Dysart's
- Company type: Private
- Industry: Retail (truck stops) (convenience stores)
- Founded: 1934; 92 years ago
- Headquarters: Hermon and Bangor, Maine
- Number of locations: 9
- Website: dysarts.com

= Dysart's =

Maine truck stop & restaurant

Dysart's is an American truck stop and restaurant chain located in Hermon and Bangor, Maine. Founded in 1967 by the Dysart family, it was named No. 1 for "best gas station and truck stop food in America" by Food & Wine magazine (2022). The restaurant received national attention when a blooper reel from a television commercial for the establishment, featuring locals Jack and Sonya Palmer, was uploaded to social media. The video was spoofed on Saturday Night Live in 2018.

==History==
The family trucking business was founded in 1920 by Marshall and Blanche Dysart, with a truck stop opening in 1934. The business remained there until 1958 when it moved to Brewer, Maine and then to its current location in Hermon after Interstate 95 was completed in Bangor, Maine. Founders David and Irene Dysart opened the truck stop and restaurant on Mother's Day, Sunday, May 14, 1967. David hired husband and wife, Greg and Betty Feeney, to run the truck stop kitchen; with Greg offering home-style cooking with large portions and Betty baking desserts.

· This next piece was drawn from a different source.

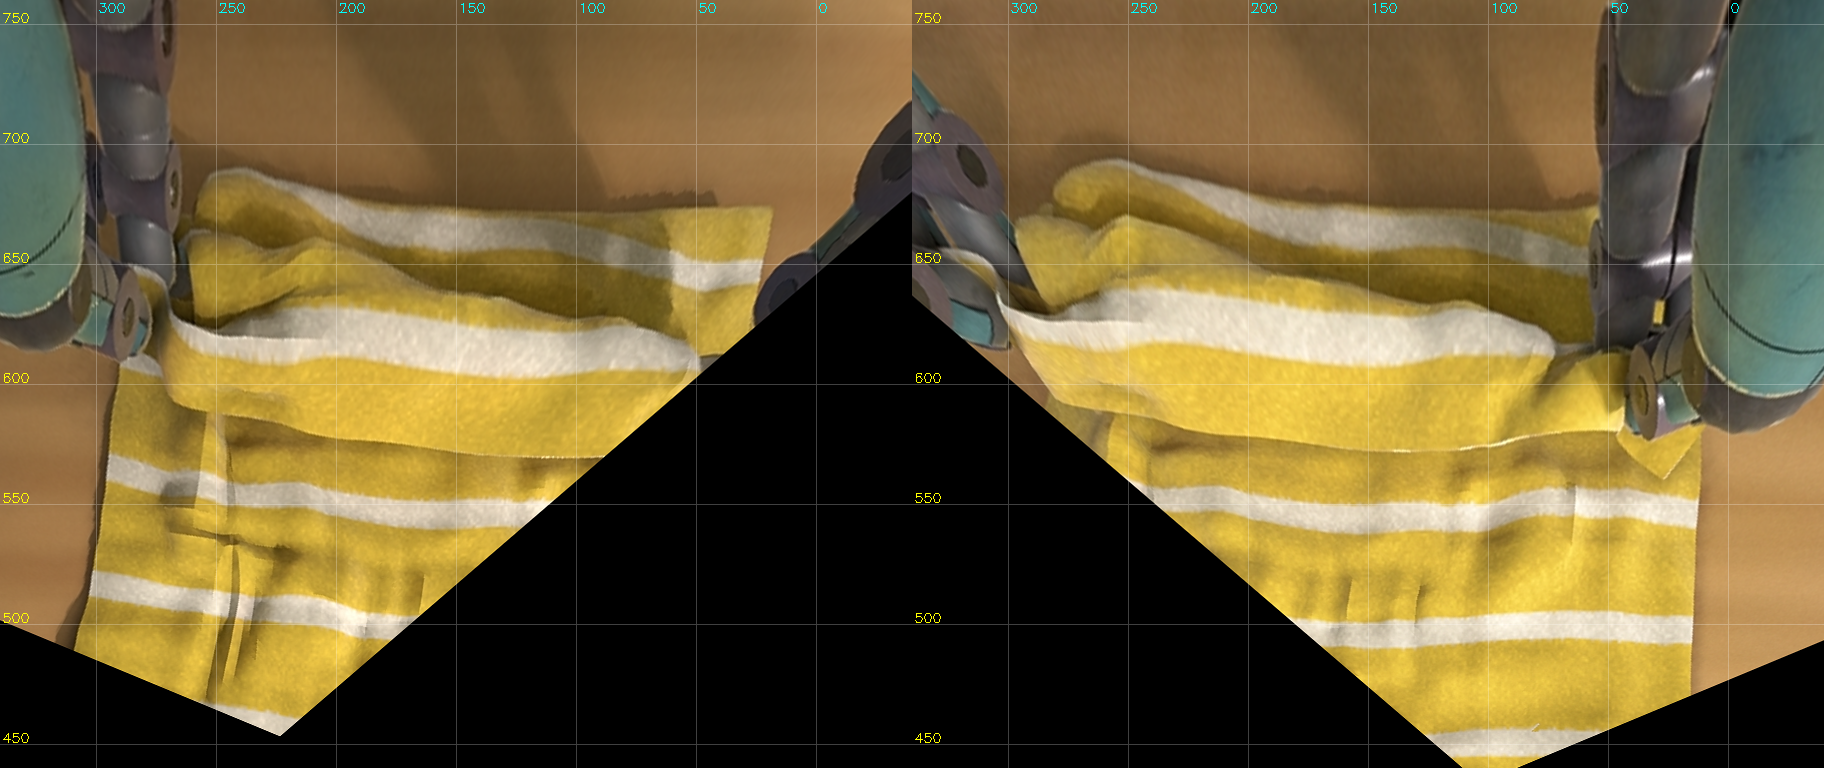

For 52 years, Dysart's was open 24 hours a day, "every day except Christmas". On October 1, 2019, the restaurant reduced its hours to 5 a.m. to midnight due to a change in trucking laws and local establishments eliminating overnight shifts. The fuel operations and convenient store still operates 24/7. In 2014, Dysart's opened a second location in Bangor, Maine. Currently, there are 9 travel stops located throughout Maine; with two restaurants located in Hermon and Bangor. In 2025, a proposal was announced by Dysart's for a new location in Ellsworth, Maine.

In 2022, Food & Wine magazine named Dysart's the "best gas station and truck stop food in America." Several trucking companies have listed Dysart's as one of the "10 Best Truck Stops" in America, voted by truckers, including Trucker Tools, Northeast Technical Institute, Hugo Hunter, Prime Inc, Basic Block, among others.

David Dysart died in 1999 at the age of 71. Milton Dysart, David's cousin and co-founder, died on May 29, 2018.

==Commercial==
Dysart's received national attention in 2012 when local customers, Jack and Sonya Palmer of Hermon, appeared in a TV commercial for the restaurant. Due to Jack's continued inability to remember the words "buttery, flaky crust", the couple's outtakes went viral online. The Palmers were parodied in a 2018 "Saturday Night Live" sketch called Commercial Shoot with Will Ferrell and Kate McKinnon. Jack Palmer died on August 4, 2024.